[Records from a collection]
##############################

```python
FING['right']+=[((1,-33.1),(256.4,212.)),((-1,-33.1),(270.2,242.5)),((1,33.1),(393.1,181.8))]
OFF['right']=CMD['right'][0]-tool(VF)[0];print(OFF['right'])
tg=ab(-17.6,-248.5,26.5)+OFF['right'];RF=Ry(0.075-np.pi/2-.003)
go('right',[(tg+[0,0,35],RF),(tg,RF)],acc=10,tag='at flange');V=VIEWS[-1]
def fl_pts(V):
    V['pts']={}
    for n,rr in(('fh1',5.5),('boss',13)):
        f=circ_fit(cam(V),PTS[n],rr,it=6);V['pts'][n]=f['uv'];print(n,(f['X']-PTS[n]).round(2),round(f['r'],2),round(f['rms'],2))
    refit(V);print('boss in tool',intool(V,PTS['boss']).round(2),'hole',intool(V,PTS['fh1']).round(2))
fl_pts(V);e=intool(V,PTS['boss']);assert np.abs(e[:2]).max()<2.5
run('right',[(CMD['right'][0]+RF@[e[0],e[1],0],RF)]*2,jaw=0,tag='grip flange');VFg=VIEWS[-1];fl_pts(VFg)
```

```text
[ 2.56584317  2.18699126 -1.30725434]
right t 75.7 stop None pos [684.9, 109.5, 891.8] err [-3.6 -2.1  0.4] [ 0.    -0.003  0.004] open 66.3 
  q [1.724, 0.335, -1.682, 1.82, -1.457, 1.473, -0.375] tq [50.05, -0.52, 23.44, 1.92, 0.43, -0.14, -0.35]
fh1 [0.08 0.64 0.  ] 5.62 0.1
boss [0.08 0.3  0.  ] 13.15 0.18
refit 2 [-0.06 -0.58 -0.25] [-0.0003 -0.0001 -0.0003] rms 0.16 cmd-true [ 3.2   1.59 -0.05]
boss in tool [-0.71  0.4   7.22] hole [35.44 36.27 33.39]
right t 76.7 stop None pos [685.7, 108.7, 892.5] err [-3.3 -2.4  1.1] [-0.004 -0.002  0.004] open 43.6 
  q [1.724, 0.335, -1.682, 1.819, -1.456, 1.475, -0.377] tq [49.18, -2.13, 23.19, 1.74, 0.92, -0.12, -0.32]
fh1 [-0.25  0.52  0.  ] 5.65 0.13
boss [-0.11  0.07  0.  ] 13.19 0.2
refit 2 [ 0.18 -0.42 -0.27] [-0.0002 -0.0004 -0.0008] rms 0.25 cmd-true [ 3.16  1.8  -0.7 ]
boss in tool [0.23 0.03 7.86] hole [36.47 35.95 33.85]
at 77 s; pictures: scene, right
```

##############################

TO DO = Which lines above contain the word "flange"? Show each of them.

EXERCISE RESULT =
go('right',[(tg+[0,0,35],RF),(tg,RF)],acc=10,tag='at flange');V=VIEWS[-1]
run('right',[(CMD['right'][0]+RF@[e[0],e[1],0],RF)]*2,jaw=0,tag='grip flange');VFg=VIEWS[-1];fl_pts(VFg)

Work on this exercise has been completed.